Когда учился в ВПШ, был у нас один
преподаватель. Фамилию с именем называть не стану, но человек он
был более чем примечательный. Начать хотя бы с того, что он являлся
автором собственной социально-экономической теории. Нет, нам он ее
не навязывал, и зачет по ней сдавать не заставлял. Но на лекциях
особенно явственно выпячивал недостатки и работ светоча нашего,
герра Карла Маркса с продолжателями, и его прямого оппонента,
мистера Адама Смита. Первого за мрачные предсказания – вроде
неизбежности социальных потрясений по классовому признаку, второго
за принципиальное отрицание определенности. Вроде двух птиц –
вороны и попугая, когда первая каркает: «Кровью умоетесь!», а
второй приговаривает: «Черт его знает!».
Сути собственной, авторской теории
того преподавателя я уже и не припомню, а вот уроки, на которых
прямо противопоставлялись господа Маркс и Смит, навечно в памяти
отложились. И предпосылки к социальным взрывам помню назубок. Так
вот, что я хочу сказать с этим в связи: хрен вам, а не революция!
От одной мировой бойни, куда могли бы втянуть Россию пошедшие на
поводу Берлина наши правители, я уже страну уберег. И от революции
спасу. И будет, как предсказывал Столыпин, к середине двадцатого
века в Империи население превышающее триста миллионов человек. И
будет вся страна более или менее равномерно заселена.
Заметил, долго думать о чем-то
неприятном в вагоне поезда не получается. Глядя на проплывающую
мимо страну, хотелось прижать к боку теплую жену и медленно,
смакуя, цедить из пузатого бокала хороший коньяк. И пусть весь мир
подождет, как говорится.
В конвертах, доставленных от
Наденьки, плотно утрамбованные листы. По нескольку сразу, плотно, в
каждой строке, заполненные округлым убористым наденькиным почерком,
и обязательно по листочку от сыновей.
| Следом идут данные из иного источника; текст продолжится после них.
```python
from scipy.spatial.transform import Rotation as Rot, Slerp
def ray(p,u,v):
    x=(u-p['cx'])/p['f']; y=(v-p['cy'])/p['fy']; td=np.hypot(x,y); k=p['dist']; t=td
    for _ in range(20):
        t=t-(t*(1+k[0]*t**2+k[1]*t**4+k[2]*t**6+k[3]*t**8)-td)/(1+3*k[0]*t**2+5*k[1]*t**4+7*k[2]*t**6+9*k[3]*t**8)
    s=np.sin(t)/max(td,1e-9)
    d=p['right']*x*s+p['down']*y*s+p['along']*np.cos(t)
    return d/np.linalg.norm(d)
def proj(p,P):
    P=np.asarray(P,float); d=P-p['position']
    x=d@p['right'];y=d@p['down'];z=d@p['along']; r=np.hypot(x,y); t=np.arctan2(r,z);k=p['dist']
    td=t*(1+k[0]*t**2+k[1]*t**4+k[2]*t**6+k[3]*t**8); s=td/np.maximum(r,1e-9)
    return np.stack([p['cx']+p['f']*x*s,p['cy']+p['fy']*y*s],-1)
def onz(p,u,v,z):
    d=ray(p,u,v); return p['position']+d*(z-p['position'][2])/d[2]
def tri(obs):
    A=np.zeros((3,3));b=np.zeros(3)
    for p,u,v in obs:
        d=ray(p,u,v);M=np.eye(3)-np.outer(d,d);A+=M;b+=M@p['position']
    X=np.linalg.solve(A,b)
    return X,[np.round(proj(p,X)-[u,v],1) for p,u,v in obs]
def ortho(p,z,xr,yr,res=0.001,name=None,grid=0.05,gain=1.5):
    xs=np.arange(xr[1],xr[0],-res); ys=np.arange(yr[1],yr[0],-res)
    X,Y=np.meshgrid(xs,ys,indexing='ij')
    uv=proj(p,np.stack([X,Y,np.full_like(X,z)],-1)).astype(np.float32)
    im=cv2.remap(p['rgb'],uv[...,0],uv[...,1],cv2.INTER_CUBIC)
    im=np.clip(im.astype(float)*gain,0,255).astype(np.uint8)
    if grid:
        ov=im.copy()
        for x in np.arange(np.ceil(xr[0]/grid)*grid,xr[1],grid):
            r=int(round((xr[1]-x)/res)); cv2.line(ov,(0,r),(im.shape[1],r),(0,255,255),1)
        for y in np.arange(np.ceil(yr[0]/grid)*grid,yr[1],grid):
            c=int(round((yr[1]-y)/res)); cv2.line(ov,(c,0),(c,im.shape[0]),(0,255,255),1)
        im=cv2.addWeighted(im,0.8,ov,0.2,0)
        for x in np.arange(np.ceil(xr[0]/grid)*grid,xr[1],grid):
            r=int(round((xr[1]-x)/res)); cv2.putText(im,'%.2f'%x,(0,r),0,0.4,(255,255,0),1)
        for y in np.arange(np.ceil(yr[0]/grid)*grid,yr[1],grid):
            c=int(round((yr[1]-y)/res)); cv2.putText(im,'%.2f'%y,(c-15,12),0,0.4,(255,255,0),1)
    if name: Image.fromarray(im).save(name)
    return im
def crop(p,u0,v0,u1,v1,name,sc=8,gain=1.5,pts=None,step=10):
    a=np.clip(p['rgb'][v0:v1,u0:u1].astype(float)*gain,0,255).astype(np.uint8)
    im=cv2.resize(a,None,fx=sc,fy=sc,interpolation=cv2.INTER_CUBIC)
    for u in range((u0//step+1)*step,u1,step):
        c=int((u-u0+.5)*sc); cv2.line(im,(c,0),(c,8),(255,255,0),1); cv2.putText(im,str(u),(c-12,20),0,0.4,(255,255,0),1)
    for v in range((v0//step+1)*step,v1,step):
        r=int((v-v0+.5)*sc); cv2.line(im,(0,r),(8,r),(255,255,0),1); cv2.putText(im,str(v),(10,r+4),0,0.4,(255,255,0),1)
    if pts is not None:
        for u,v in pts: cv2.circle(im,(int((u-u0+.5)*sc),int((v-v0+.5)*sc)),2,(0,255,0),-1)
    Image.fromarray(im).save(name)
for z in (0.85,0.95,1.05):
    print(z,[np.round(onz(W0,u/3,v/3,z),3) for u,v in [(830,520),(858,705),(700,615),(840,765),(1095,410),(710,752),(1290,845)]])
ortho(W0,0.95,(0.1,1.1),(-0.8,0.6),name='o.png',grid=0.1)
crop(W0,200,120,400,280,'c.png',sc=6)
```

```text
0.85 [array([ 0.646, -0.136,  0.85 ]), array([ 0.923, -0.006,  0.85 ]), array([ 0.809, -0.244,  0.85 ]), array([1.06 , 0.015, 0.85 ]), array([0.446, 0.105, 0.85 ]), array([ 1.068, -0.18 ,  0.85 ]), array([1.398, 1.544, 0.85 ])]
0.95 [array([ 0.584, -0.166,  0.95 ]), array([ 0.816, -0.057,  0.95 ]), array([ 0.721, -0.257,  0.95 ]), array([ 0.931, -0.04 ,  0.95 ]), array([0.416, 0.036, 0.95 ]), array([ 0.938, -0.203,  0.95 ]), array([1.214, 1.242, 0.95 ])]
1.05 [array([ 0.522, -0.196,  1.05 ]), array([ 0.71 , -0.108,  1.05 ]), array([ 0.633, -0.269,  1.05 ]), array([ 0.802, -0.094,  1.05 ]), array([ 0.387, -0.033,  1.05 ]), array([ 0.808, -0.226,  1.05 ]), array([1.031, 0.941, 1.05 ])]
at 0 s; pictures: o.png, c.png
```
От Германа, пересланные из
Ливадии, где он составлял компанию отдыхающему на море юному царю.
И от Сашеньки – целыми днями пропадающего в окрестностях вместе с
целой шайкой местных, крестьянских, детей.
Бог мой! Какие же они, все-таки,
разные! Ученики одного и того же учителя, но даже почерк совершенно
не схожий. Плотный, каллиграфичный, обдуманный и взвешенный,
заранее спланированный текст от старшего. Ничуть не сомневаюсь, что
все, вплоть до знаков препинания Герман изначально сочиняет в
голове, и только потом спокойно, без спешки, переносит на бумагу.
Предусмотрено все. Вплоть до того, что возможно письмо станут
читать чужие люди. На четыре послания нет ни одного упоминания
Александра Николаевича. Иногда, как намек на близкие с будущим
Государем отношения, в письмах проскальзывает «мы». «Мы посещали
ботанический парк», «Мы кормили чаек с причала», и так далее.